- Born: Srishti Rana 13 October 1993 (age 32) Faridabad, Haryana, India
- Title: Femina Miss India Delhi 2013; Femina Miss India 2013 (Top 5); Miss Diva Delhi 2013 (Winner); Miss Diva 2013 (Miss India Asia Pacific World 2013); Miss Asia Pacific World 2013 (Winner);

= Srishti Rana =

Indian model and beauty pageant contestant

Srishti Rana is an Indian model and beauty pageant titleholder. She participated in Miss Diva - Miss Universe India 2013 and won the title of Miss India Asia Pacific 2013. She went on to represent India at Miss Asia Pacific World 2013 in October 2013, which took place in Seoul, Korea. She emerged as the winner of the Miss Asia Pacific World title, beating 51 other contestants from different countries. The title is similar to the coveted Miss Asia Pacific International title won by Dia Mirza in 2000.

She was also a contestant of Femina Miss India 2013 and finished in Top 5. She was featured in the Times of Indias list of 50 most desirable women for the years 2014 and 2015.

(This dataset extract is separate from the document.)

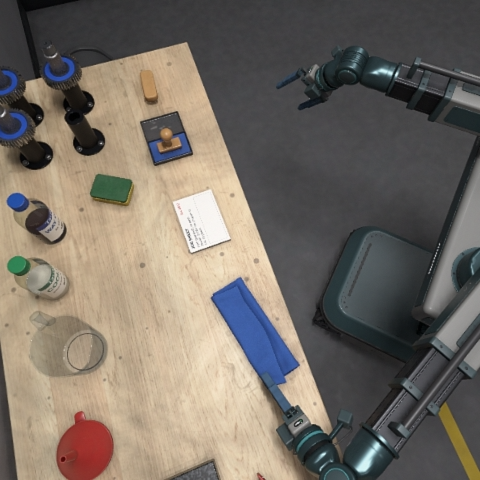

She has walked for several designers as a show stopper and as a closing model. She has walked for designers including Manish Malhotra, Anju Modi, Varun Bahl, Gaurav Gupta, Rohit Bal, Shehla Khan, Shantanu and Nikhil, Rocky S, Saisha Shinde, Mandira Wirk, and Neeta Lulla.

==Early life and education==
Rana was born to Anand Rana and Suman Rana. Her father is an advocate and mother a homemaker. She did her schooling from Modern Vidya Niketan schools in Faridabad, and is a major in English Honors from University of Delhi. She also attended Manav Rachna International University where she did a Journalism and Mass Communication course, followed by a postgraduate degree in Mass Communication and Journalism from Asian Academy of Film & Television.

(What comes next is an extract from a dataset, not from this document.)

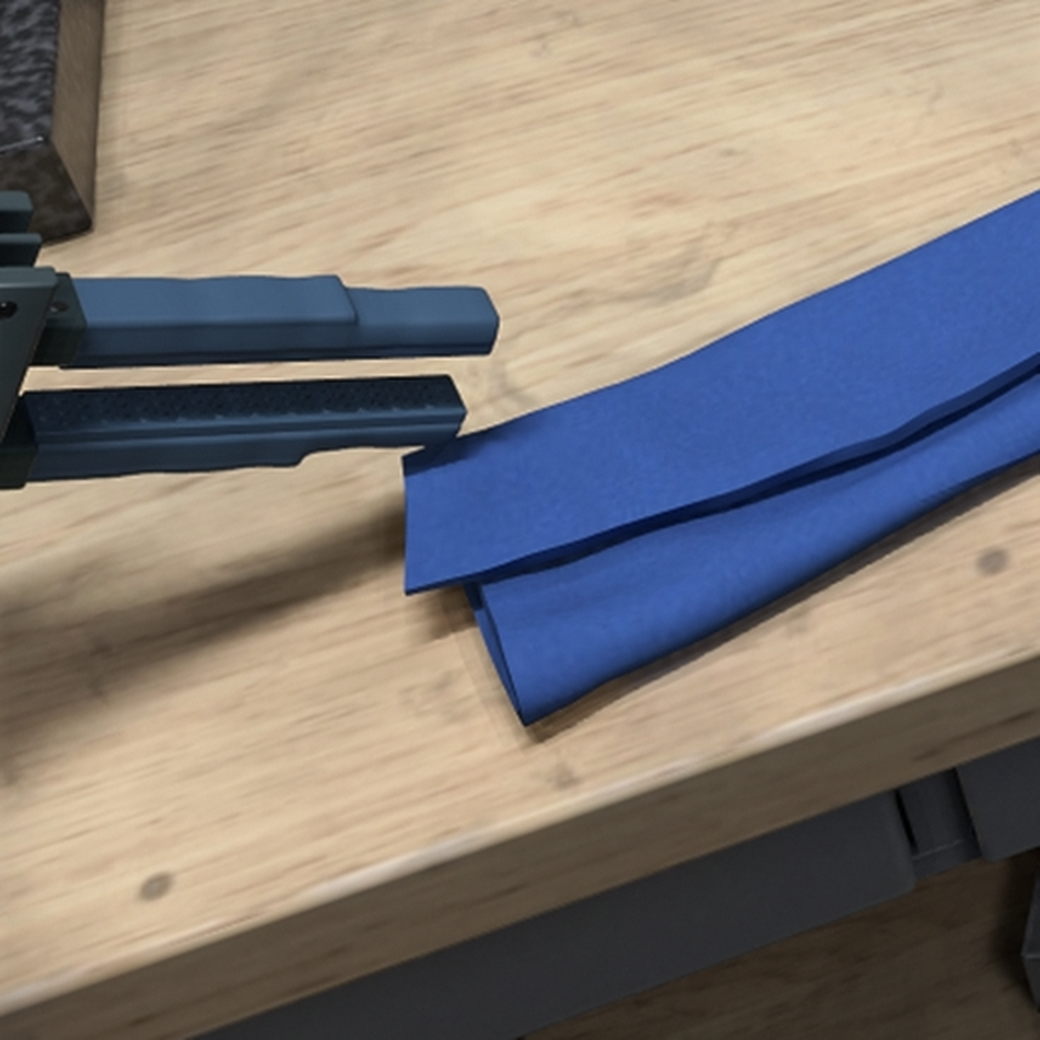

==Awards and recognition==
===Miss Asia Pacific World 2013===
Rana was sent as the Indian delegate in Miss Asia Pacific World pageant and later won the title of Miss Asia Pacific World 2013.

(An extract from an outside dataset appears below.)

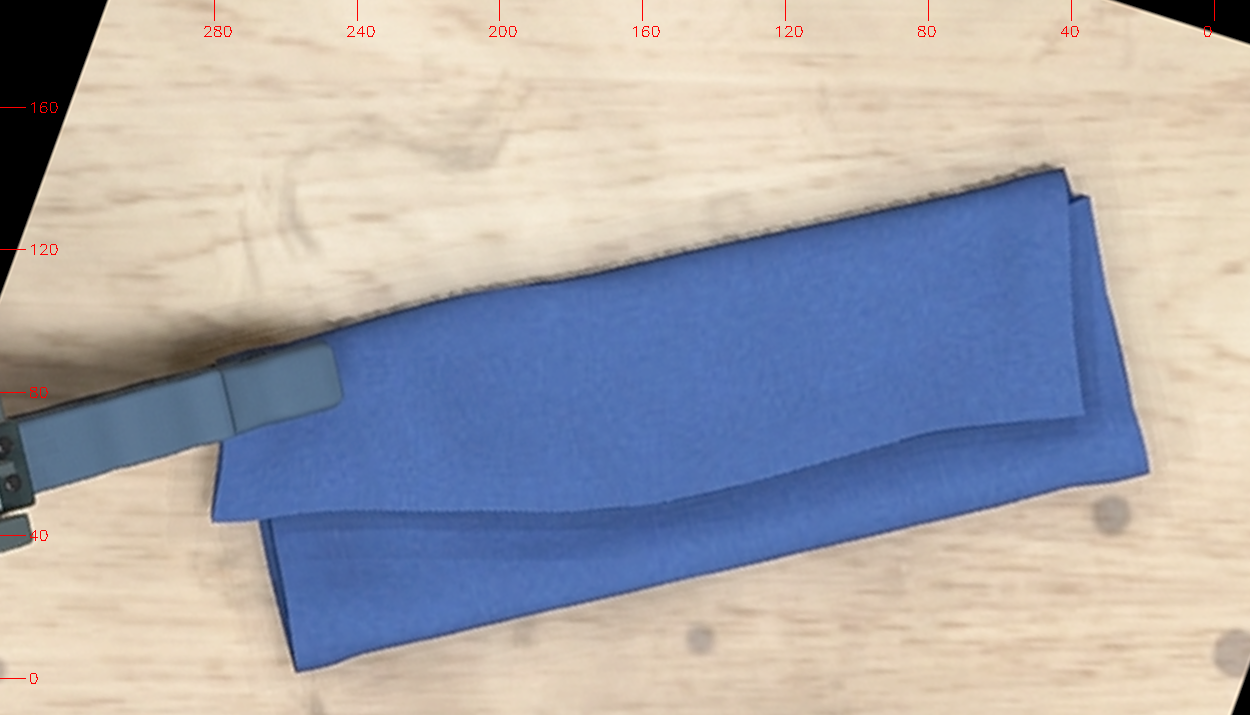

===Miss India Universe 2013===
She participated in Femina Miss India Universe (Miss Diva - 2013) and was crowned Miss India Asia Pacific World 2013.

===Miss Diva Delhi 2013===
Rana was the winner of Miss Diva Delhi 2013.

===Femina Miss India 2013===
She was the 3rd runner-up of Femina Miss India on 24 March 2013, and was also awarded the title of Femina Miss Fashion Icon.

===Femina Miss India Delhi 2013===
She was one of the three title holders of Pond's Femina Miss India Delhi 2013.